生きててよかった!地位も名誉もお金も何にも要らない

2022年02月12日 | 音楽談義

「神秘に満ちた数、素数。 何というその美しさ。 世紀をまたぐ最後の超難問”リーマン予想”の謎に迫る天才数学者たちの挑戦、人間味あふれる姿」と、背表紙に書いてあったのが「素数の音楽」(マーカス・デュ・ソートイ著)。

               

「素数と音楽」に、どういう関係があるのかと興味を引かれて読み始めたところ、数学については素人なのに、実に分かりやすく書かれている。

おっと「素数」ってのはお判りでしょうが「2,3,5,7,11、13,17・・」と、これ以上素因数分解が出来ない数を指す。

ちょっと、しつこいようだが桁数が多くなればなるほど突然に「素数」が出てきたりするが、平たくいえば、この数値の並びの規則性を探求するのが数学界最大の難問とされる「リーマン予想」だ。

本書によるとどうやら「素数」と「音楽」は「美」という共通項で深く結ばれているようだが、それはさておき188頁に次のような箇所があった。

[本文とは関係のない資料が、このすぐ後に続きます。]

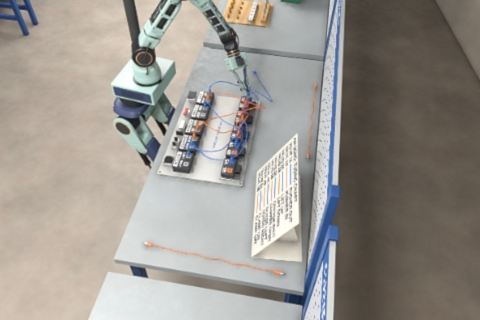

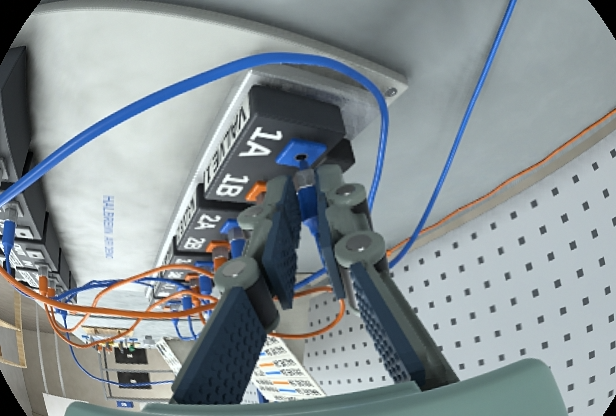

「20世紀前半に名を馳せた著名な数学者「リトルウッド」(イギリス)は、たいへんな音楽好きでも知られたが、「バッハ、ベ-トーヴェン、モーツァルトの音楽が大好きで、それ以外の作曲家の曲を聴いて時間を無駄にするには、人生は短すぎると考えていた。」

ウ~ン、これはクラシック音楽愛好家にとっては大なり小なり思い当たる人があるかもしれないですね。

自分などはもっとラディカルに「モーツァルト以外の作曲家の曲を聴いて時間を無駄にするには、人生は短すぎる。」と、思うことがときどきある(笑)。

10年ほど前に購入した「モーツァルト全集」(CD55枚組)は今でも愛聴盤だが、モーツァルトを聴いていると、あの「天真爛漫」で「天馬空を駆ける」ような世界にどっぷり浸かってしまい、楽聖ベートーヴェンの曲目でさえも、何だか作為的で不自然に思えてくるから不思議。

最晩年の傑作、オペラ「魔笛」にトチ狂ってしまってからおよそ40年が経つが、モーツァルトは「モー卒業した」どころか、次から次に新しい発見が続いてまだ山の頂にはほど遠い気がしている。

改めて、そう認識させられたのが「踊れ、喜べ、汝幸いなる魂よ」(K.165)。わずか16分ほどの小曲だが中身は濃い。



音楽ソースは「ザルツブルグ音楽祭」での録音画像で「HDD」に収録したもの。指揮者は大好きな「トン・コープマン」。  

「アレグロ~アンダンテ~アレグロ」の構成だが、特にアンダンテがこの世のものとは思えないほど美しい。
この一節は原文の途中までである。